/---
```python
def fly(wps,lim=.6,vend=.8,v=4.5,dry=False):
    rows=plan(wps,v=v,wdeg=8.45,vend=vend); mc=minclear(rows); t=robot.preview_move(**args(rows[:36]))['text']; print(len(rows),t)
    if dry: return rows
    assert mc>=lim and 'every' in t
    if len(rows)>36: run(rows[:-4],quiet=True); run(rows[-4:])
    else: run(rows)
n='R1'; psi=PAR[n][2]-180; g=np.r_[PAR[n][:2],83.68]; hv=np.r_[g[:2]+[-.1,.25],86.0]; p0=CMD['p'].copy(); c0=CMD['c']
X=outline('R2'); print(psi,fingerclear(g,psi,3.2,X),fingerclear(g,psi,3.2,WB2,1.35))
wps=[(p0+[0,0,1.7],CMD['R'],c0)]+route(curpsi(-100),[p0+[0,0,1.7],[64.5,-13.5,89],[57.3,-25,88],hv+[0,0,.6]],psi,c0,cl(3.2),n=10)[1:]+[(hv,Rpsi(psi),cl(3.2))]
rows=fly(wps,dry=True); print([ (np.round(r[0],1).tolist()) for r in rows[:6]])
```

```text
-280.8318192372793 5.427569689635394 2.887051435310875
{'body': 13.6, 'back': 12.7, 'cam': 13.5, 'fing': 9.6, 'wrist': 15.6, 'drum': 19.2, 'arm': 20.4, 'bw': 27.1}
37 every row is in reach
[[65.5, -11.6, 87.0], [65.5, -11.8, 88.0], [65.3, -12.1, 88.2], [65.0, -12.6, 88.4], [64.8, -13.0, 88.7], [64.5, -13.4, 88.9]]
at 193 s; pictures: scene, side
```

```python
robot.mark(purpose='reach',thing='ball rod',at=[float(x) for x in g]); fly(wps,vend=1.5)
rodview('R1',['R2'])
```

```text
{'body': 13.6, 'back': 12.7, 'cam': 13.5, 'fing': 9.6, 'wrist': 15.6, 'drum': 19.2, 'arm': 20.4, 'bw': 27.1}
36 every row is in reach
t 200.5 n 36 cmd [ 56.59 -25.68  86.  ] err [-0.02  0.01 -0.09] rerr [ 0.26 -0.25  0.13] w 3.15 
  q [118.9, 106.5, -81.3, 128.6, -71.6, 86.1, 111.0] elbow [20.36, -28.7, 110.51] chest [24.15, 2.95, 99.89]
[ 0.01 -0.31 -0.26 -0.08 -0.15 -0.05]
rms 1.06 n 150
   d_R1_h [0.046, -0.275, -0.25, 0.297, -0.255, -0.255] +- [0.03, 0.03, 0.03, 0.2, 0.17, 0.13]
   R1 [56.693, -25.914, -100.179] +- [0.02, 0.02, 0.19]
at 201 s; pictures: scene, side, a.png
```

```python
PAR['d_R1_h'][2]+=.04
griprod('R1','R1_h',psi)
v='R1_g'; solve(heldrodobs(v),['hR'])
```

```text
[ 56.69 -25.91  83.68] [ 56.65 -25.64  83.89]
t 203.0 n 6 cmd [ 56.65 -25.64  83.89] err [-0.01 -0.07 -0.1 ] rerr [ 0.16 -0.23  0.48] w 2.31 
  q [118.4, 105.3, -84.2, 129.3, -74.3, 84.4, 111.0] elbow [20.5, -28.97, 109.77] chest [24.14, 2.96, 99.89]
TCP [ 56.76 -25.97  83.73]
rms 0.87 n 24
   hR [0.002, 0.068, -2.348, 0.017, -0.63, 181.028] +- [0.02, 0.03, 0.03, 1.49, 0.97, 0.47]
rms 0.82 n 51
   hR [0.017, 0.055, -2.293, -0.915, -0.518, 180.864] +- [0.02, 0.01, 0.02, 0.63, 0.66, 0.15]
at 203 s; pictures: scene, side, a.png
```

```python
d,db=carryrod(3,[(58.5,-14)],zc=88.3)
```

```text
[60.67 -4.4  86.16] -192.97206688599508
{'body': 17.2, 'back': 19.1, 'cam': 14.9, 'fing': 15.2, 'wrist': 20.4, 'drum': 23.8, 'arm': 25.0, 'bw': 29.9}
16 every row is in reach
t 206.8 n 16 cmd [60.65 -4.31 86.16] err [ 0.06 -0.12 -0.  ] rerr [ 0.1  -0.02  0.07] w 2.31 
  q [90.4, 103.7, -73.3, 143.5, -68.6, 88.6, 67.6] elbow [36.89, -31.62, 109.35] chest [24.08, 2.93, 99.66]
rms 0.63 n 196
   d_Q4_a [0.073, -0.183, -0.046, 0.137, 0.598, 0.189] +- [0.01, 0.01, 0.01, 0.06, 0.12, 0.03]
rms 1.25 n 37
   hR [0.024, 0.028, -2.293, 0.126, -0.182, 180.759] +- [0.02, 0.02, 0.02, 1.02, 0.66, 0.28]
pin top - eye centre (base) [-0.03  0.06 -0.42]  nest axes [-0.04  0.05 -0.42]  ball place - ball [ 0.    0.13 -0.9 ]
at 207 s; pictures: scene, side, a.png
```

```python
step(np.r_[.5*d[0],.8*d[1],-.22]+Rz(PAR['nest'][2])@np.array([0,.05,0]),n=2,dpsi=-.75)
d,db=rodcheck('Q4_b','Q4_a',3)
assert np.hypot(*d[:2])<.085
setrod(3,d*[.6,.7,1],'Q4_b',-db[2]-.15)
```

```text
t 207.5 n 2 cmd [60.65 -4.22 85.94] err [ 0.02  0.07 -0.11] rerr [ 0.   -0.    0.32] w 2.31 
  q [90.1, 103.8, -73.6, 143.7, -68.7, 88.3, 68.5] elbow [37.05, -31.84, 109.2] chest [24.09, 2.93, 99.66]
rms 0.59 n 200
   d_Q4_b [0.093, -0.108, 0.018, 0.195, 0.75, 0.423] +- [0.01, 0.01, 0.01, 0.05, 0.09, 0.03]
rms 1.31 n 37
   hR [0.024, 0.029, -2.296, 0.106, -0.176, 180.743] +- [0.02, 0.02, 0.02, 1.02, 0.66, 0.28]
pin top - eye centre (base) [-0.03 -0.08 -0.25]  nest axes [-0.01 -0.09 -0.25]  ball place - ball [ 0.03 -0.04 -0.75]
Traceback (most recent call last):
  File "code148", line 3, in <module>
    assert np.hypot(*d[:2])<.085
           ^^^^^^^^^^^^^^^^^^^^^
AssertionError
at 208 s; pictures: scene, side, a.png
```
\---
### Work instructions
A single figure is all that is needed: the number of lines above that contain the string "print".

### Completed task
3